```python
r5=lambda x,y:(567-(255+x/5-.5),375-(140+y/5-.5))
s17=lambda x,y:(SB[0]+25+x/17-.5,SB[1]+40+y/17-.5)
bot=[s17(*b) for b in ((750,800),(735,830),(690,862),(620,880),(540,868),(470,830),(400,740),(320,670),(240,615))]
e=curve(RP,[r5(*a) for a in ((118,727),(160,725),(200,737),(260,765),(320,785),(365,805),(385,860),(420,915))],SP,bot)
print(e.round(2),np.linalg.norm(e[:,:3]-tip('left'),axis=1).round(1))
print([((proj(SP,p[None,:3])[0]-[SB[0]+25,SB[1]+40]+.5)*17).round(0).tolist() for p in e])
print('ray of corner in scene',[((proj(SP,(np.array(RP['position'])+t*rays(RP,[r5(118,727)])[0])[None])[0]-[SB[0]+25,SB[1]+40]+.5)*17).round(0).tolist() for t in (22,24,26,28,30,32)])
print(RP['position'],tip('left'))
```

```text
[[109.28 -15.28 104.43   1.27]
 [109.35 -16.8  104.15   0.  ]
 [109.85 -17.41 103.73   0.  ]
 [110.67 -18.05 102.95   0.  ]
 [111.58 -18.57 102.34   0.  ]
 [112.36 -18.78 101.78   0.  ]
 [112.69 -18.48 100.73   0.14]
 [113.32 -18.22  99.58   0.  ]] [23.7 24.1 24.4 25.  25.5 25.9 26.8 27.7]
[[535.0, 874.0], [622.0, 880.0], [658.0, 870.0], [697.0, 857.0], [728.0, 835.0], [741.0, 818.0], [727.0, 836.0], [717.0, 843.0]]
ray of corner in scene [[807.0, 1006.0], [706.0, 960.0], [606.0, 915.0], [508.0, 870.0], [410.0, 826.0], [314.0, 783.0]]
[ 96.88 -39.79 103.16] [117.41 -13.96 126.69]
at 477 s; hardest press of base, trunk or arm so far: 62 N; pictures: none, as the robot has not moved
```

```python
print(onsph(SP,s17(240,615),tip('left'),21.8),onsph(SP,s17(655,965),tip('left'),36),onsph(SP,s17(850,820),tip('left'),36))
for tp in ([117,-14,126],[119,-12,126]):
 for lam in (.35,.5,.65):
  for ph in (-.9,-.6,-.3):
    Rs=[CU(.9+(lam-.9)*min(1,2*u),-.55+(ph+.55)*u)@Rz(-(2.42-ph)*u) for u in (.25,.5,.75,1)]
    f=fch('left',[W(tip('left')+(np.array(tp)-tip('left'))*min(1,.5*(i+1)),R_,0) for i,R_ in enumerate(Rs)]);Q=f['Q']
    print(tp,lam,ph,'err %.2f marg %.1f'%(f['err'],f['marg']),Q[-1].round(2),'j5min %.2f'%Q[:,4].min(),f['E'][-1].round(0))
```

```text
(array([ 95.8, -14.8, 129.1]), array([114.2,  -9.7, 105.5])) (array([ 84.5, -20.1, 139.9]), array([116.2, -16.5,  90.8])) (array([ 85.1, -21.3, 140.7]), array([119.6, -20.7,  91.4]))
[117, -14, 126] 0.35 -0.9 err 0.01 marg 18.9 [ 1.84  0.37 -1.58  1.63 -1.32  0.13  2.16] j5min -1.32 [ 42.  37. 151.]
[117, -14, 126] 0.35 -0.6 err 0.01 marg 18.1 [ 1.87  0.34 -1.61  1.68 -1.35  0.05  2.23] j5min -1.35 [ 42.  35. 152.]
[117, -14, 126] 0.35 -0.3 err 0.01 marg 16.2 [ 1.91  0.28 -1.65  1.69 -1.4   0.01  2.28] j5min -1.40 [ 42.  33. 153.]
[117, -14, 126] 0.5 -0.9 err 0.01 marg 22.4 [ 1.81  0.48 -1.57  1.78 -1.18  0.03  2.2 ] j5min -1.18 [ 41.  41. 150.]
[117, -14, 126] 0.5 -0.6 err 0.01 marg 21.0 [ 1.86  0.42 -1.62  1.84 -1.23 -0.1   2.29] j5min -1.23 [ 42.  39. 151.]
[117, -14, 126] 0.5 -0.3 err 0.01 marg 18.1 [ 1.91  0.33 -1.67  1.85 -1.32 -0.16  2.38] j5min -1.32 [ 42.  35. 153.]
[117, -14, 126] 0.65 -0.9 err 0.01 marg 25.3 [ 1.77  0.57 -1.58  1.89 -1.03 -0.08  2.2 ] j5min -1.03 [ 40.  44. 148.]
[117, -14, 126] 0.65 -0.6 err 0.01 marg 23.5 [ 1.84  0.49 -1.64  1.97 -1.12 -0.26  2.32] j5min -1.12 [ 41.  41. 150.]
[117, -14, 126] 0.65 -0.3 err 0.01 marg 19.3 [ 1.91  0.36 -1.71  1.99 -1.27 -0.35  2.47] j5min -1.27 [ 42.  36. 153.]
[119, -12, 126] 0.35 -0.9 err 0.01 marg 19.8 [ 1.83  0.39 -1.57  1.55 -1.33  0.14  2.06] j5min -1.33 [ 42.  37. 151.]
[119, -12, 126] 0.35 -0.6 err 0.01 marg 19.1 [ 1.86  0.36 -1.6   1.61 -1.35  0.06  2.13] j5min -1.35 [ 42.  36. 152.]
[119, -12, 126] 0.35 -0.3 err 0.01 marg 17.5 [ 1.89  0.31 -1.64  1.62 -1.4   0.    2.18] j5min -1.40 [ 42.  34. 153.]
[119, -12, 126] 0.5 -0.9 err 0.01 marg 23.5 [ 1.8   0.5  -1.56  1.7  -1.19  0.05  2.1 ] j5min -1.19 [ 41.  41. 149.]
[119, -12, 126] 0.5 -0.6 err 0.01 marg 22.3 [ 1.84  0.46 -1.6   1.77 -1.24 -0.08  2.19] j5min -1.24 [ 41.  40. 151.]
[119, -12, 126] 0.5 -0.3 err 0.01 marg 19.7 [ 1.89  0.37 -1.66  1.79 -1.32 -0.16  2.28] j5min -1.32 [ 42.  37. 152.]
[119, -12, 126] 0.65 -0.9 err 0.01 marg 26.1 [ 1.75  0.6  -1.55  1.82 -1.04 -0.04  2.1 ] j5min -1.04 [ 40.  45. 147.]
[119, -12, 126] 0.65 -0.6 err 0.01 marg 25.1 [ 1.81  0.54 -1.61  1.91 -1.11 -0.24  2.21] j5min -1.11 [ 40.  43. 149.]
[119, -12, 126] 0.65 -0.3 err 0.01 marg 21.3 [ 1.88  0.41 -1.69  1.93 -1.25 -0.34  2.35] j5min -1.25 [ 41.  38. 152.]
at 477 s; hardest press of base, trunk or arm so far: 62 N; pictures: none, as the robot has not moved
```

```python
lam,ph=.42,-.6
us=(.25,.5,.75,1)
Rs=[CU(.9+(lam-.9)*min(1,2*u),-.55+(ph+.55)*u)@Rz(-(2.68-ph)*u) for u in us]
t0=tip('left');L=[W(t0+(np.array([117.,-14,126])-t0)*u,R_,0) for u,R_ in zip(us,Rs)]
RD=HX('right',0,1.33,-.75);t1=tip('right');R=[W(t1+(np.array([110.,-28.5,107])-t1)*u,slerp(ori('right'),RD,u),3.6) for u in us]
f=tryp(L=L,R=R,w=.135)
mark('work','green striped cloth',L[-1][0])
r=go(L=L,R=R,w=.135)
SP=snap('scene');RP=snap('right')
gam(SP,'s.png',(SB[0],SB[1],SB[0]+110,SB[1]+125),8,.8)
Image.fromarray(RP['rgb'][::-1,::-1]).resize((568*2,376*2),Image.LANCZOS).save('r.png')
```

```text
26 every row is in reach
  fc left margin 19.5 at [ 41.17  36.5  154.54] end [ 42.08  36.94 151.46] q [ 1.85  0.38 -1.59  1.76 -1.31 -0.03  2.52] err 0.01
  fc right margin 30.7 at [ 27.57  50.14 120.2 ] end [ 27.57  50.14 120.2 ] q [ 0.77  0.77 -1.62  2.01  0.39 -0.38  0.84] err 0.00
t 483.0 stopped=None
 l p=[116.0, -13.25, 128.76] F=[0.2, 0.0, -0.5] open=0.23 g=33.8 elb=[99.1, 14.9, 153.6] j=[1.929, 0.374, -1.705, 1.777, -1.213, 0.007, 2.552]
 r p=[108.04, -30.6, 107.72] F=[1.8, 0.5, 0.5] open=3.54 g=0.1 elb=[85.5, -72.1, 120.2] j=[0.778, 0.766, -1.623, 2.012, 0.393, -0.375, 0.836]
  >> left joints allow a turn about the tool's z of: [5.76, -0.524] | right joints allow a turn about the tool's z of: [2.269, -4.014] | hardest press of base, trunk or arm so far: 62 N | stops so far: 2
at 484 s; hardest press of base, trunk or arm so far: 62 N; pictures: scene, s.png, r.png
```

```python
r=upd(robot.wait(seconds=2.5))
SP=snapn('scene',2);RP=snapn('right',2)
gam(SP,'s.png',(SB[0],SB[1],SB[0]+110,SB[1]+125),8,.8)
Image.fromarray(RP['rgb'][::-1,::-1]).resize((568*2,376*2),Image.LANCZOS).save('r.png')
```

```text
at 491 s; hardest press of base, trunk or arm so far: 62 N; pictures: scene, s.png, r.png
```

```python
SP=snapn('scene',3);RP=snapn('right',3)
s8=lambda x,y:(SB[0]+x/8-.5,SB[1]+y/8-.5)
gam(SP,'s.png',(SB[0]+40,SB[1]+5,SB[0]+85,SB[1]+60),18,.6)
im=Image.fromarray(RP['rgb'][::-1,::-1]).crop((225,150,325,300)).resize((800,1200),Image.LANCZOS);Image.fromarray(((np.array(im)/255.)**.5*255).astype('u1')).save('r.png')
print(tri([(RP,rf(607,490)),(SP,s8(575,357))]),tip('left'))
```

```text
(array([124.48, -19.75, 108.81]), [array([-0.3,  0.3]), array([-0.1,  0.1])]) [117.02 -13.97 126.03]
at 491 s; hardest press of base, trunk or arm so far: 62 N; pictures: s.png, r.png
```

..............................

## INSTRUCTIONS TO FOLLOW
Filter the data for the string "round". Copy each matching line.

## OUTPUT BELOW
print(e.round(2),np.linalg.norm(e[:,:3]-tip('left'),axis=1).round(1))
print([((proj(SP,p[None,:3])[0]-[SB[0]+25,SB[1]+40]+.5)*17).round(0).tolist() for p in e])
print('ray of corner in scene',[((proj(SP,(np.array(RP['position'])+t*rays(RP,[r5(118,727)])[0])[None])[0]-[SB[0]+25,SB[1]+40]+.5)*17).round(0).tolist() for t in (22,24,26,28,30,32)])
    print(tp,lam,ph,'err %.2f marg %.1f'%(f['err'],f['marg']),Q[-1].round(2),'j5min %.2f'%Q[:,4].min(),f['E'][-1].round(0))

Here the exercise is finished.